Rather than allowing the message to go viral and the status quo collapse, they nailed him to a cross. At least that's how it happened in the canonical account more or less.

Many who mediate eventually reach "Jerusalem" which is not normally visible. This place exists on a higher plane of awareness within the boundaries of the physical world. Ezekiel and the John of revelation spoke of it. It is the same place as Muhammad's 'farthest mosque' and also the "Pinnacle of the temple" where the devil tempts Jesus.

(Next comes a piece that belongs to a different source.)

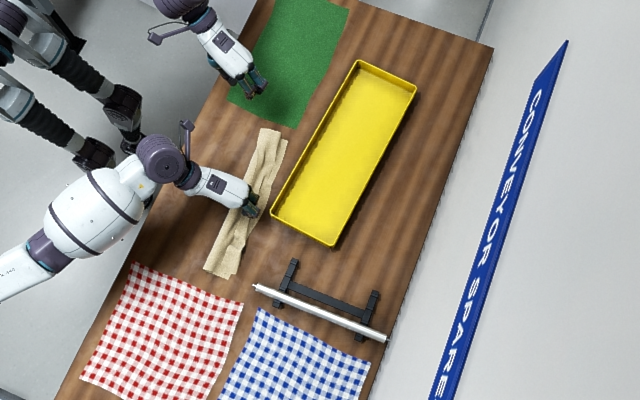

Evil is a product of the demiruge creator god. It's called an archon. It is in all of us. But it can be removed via meditation and surviving temptation. If you ever have such an spiritual event and are given a choice to surrender your will to this false creator god, don't choose. Fight it. The end of the age is near and the devil will appear in the flesh as he has done before. Do not worship him, that weakens your spirit and gives him power. Learn the good from the bad so when the time comes, you can call him out.

Sounds crazy, eh? It is. But it feels right to me.